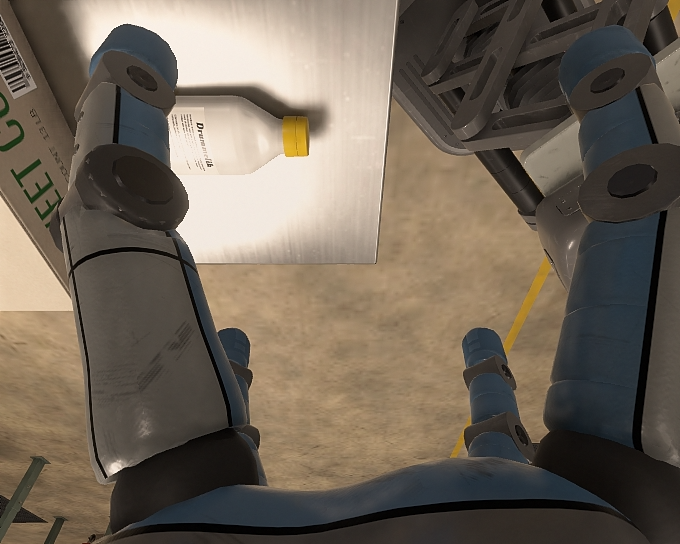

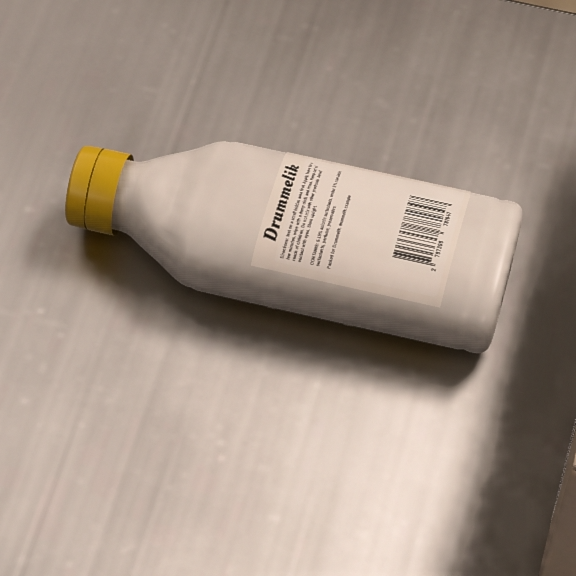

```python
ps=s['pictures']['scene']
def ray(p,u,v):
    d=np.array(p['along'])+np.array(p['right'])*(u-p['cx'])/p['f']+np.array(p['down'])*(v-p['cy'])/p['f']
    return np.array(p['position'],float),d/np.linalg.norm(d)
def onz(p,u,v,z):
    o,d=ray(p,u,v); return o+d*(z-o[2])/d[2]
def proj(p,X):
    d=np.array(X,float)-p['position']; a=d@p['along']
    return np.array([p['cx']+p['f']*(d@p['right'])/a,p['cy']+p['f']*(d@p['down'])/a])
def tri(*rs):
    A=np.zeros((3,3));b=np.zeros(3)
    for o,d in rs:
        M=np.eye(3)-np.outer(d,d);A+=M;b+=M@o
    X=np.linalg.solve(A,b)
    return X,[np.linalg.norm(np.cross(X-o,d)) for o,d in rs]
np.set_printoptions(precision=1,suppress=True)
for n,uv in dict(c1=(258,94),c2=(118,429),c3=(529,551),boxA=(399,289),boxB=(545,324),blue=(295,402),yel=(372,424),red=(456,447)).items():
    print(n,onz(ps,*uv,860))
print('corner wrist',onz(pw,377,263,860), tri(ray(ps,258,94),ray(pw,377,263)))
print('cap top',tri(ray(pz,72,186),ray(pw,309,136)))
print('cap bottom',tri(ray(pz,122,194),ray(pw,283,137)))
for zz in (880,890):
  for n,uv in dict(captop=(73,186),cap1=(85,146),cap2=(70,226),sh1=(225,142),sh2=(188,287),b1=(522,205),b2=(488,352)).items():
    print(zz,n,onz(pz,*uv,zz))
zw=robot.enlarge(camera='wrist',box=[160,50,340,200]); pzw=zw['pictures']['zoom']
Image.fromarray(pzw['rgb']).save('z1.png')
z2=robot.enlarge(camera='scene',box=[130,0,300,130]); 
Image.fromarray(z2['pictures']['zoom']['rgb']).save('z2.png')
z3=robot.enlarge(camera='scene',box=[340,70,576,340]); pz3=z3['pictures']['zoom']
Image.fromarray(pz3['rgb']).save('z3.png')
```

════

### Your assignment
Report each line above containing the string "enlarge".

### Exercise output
zw=robot.enlarge(camera='wrist',box=[160,50,340,200]); pzw=zw['pictures']['zoom']
z2=robot.enlarge(camera='scene',box=[130,0,300,130]); 
z3=robot.enlarge(camera='scene',box=[340,70,576,340]); pz3=z3['pictures']['zoom']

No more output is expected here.